Know what that is? Falcon. Peregrin Falcon. I looked it up. Falco Peregrinus is Latin for Falcon Wanderer. Yup. Sounds about right. I’ve lived in 2 countries and 11 states, and moved over 23 times. In some Native American culture, Falcon is referred to as “The Stranger.” I can relate.
Andy and I drove out to California this summer on our 3rd annual road trip. Just us. No cell phone service, no computers. Just the two of us, a great playlist and a lot of sky.
Want to know what’s living for your partner? Sit in a car with them for 2 days. And listen, really listen, to what they have to say. Turns out, sweetie has been phoning it in on our daily life. (I knew it!) I’ve been extra busy with kids, India, death work while he’s been busy with work but with a growing dissatisfaction with his time off. This is a guy who is feeling his mortality, a man who loves the ocean and has never lived near one. A man nearing retirement who has never had the luxury of time to himself. I’m all about freedom (falcon, remember?) I never want to feel trapped and sure as hell don’t want my partner to feel trapped.
For the next hour, somewhere in Utah, under the vast expanse of sky, I listened to my husband talk about how unhappy he was in his daily life. How he longs to live near the ocean before he gets too old to appreciate it. How he’s lived in Boulder for the past 28 years and how he’s ready to leave. A life lived for others…wives, companies, children – and now maybe it’s his turn…
The blessing of this talk was that I heard – really heard – him. I took it seriously. I love him and want him to be happy. I want us to both feel free, never trapped. Andy’s conclusion was that he could never live in CA because I wasn’t ready to make a permanent move – yet. And so, he was trapped. Stuck. Grounded.
Long story short…we signed a year lease on a beach cottage in Santa Cruz. Over the next year, Andy will live there two thirds time. I’ll be there at least a third of the year. This means we will be spending some time apart. This means that sometimes I will be living in Boulder without Andy. As much as I consider myself a free spirit, I have been surprisingly challenged by this new arrangement. My beliefs around home, marriage and parenting are crumbling and there is no manual for this! Where is my manual!!! (shaking fist!) Once again, I am pioneering a different vision of what is “normal” (I don’t think there is a normal per se) and I can’t find the “how to” manual.

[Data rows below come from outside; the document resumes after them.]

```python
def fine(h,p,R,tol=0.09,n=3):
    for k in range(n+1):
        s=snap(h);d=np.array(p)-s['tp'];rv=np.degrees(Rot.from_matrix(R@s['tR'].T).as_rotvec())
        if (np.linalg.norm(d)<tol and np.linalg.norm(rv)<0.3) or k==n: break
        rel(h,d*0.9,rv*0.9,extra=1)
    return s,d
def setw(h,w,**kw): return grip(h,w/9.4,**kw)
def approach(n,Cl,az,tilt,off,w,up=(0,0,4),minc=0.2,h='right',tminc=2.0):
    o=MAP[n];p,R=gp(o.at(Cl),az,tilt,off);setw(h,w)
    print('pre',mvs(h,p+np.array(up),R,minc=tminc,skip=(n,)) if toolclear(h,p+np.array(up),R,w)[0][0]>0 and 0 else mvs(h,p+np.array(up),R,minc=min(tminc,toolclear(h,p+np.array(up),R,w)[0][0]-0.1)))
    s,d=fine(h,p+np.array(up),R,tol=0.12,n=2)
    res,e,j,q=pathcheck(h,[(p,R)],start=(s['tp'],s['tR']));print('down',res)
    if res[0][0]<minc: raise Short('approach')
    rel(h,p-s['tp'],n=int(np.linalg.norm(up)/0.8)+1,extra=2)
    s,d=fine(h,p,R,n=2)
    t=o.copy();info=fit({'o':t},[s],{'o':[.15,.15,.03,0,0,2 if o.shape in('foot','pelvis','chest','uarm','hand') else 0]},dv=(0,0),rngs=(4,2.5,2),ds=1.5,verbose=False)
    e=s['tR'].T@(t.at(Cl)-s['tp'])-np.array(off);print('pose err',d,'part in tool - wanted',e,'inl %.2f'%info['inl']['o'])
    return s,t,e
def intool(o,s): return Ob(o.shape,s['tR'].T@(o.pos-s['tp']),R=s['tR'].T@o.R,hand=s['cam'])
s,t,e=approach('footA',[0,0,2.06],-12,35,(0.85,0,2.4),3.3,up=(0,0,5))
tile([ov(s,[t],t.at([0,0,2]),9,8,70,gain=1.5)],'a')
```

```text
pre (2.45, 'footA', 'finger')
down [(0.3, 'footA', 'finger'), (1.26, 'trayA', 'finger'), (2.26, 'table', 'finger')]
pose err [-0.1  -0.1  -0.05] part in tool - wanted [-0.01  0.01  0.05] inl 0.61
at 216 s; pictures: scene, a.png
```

When I am in Santa Cruz, I feel suspended in amber – like I have stepped out of my “real” life into a fantasy life I have dreamed up for myself. I have a beautiufl yoga practice in Santa Cruz with an amazing community that has welcomed me. I ride my bike everywhere. I have a beach house where every thing in it has been carefully chosen by Andy and me. I sit at the harbor and watch dolphins (yes, dolphins) play in the surf. I surf! I paddleboard. I am going to learn the ukelele and paddle the outrigger canoe with other women on Thursday mornings.
When I’m in Santa Cruz, on a long weekend with Andy, I miss my kids. half of my heart longs to be with them. When Andy and I are apart, I am loving that he is filling up at the beach, giving himself the gift of being near the ocean and I am missing him and looking forward to the time we will be back together. When I am in India, skyping from outer space, nothing could be more poignant that calling my children and getting the answering machine. It’s rare that we are ALL together and when it happens, I cherish it. Heart overflowing.
“There is nothing from outside. Try to understand that. All is in you. You are the storehouse of your totality.”